Уильям добрался до заднего двора, остановился там и, покачиваясь, оглянулся, потом лег на траву и, откинув деревянный щит, принялся протискиваться под дом. Эдвард, все еще с аксолотлем в руках, пытался слабым голосом увещевать своего шурина. Ноги Уильяма примерно секунд десять торчали из-под дома, словно ноги раздавленной Злой Волшебницы Гингемы. Потом втянулись в темноту. Сразу же вслед за этим ветер принес отдаленный вой сирен.

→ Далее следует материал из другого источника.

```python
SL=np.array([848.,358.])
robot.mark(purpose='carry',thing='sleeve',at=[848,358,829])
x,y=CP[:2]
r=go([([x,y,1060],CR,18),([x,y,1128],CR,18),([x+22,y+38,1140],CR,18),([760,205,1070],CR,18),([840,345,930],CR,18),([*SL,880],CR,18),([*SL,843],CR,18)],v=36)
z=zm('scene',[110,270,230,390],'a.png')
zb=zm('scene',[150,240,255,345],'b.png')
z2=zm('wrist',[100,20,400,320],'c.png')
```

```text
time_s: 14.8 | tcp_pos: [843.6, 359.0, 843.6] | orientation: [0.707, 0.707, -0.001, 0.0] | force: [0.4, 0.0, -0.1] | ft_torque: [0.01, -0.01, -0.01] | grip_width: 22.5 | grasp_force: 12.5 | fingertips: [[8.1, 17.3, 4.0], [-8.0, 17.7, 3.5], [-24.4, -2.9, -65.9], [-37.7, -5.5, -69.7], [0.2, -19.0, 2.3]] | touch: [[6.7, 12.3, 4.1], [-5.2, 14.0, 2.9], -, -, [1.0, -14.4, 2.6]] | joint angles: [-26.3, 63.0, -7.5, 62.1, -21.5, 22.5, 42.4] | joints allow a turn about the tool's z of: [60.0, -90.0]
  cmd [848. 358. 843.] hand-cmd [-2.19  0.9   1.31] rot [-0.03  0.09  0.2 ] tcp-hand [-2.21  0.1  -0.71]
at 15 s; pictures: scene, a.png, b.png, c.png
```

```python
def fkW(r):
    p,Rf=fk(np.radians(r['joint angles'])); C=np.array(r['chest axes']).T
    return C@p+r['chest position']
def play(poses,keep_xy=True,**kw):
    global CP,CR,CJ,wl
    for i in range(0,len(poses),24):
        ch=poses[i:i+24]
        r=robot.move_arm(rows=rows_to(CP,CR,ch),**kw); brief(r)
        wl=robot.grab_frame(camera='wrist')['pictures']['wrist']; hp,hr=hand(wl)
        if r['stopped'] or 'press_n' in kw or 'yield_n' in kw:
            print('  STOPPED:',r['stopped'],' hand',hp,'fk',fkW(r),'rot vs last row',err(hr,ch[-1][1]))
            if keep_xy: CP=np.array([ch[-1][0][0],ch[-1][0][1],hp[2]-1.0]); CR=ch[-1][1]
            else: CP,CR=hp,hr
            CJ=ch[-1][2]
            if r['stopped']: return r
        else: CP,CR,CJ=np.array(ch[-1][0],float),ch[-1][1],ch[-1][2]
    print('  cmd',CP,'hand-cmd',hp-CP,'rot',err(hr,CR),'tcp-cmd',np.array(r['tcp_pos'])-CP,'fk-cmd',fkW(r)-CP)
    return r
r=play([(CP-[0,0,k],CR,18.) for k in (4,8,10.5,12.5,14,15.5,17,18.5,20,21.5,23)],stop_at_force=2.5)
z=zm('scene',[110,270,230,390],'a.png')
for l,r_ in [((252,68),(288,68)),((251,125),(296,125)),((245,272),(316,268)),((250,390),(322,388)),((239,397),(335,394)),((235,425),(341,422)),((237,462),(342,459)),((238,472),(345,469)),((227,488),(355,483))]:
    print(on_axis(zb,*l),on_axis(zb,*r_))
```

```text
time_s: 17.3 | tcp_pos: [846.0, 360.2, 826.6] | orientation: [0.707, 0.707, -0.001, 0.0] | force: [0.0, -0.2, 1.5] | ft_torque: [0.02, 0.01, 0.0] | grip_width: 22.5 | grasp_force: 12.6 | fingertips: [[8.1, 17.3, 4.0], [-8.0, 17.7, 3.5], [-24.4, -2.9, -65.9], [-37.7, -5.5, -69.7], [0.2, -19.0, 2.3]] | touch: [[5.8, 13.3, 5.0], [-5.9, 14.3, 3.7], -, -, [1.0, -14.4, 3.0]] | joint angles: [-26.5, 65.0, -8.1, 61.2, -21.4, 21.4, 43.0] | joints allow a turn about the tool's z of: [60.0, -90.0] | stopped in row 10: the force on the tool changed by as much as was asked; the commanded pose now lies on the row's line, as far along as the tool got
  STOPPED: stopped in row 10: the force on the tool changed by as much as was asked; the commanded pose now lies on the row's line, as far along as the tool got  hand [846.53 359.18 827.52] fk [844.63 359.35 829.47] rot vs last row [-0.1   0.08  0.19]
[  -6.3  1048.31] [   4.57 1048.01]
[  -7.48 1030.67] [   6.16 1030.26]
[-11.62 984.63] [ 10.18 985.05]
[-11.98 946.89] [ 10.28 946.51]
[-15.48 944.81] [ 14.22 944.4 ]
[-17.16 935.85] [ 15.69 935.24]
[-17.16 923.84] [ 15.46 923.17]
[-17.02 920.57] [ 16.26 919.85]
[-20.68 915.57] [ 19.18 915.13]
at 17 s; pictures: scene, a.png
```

Мягкая пыль под домом была прохладной на ощупь. Она копилась здесь вот уже скоро пятьдесят лет. Она понятия не имела о дуновениях вечернего воздуха под крыльями огромной птицы. Она была равнодушна к ходу истории, к теории цивилизации и к людским страданиям. Уильям лежал на боку, прижавшись щекой к ладони, которая утопала в мягкой пыли. Он слышал глухие звуки, доносящиеся из-под земли — прямо сквозь ладонь. И вспомнил о том, как обитавшие на Великих Равнинах индейцы, преследуя стада бизонов, слушали прерию, прикладывая ухо к земле, а потом вспомнил себя самого сорок лет назад: он тогда слушал горячие стальные рельсы и воображал далекие экспрессы, неудержимо и яростно мчащиеся к неведомым и экзотическим пунктам назначения.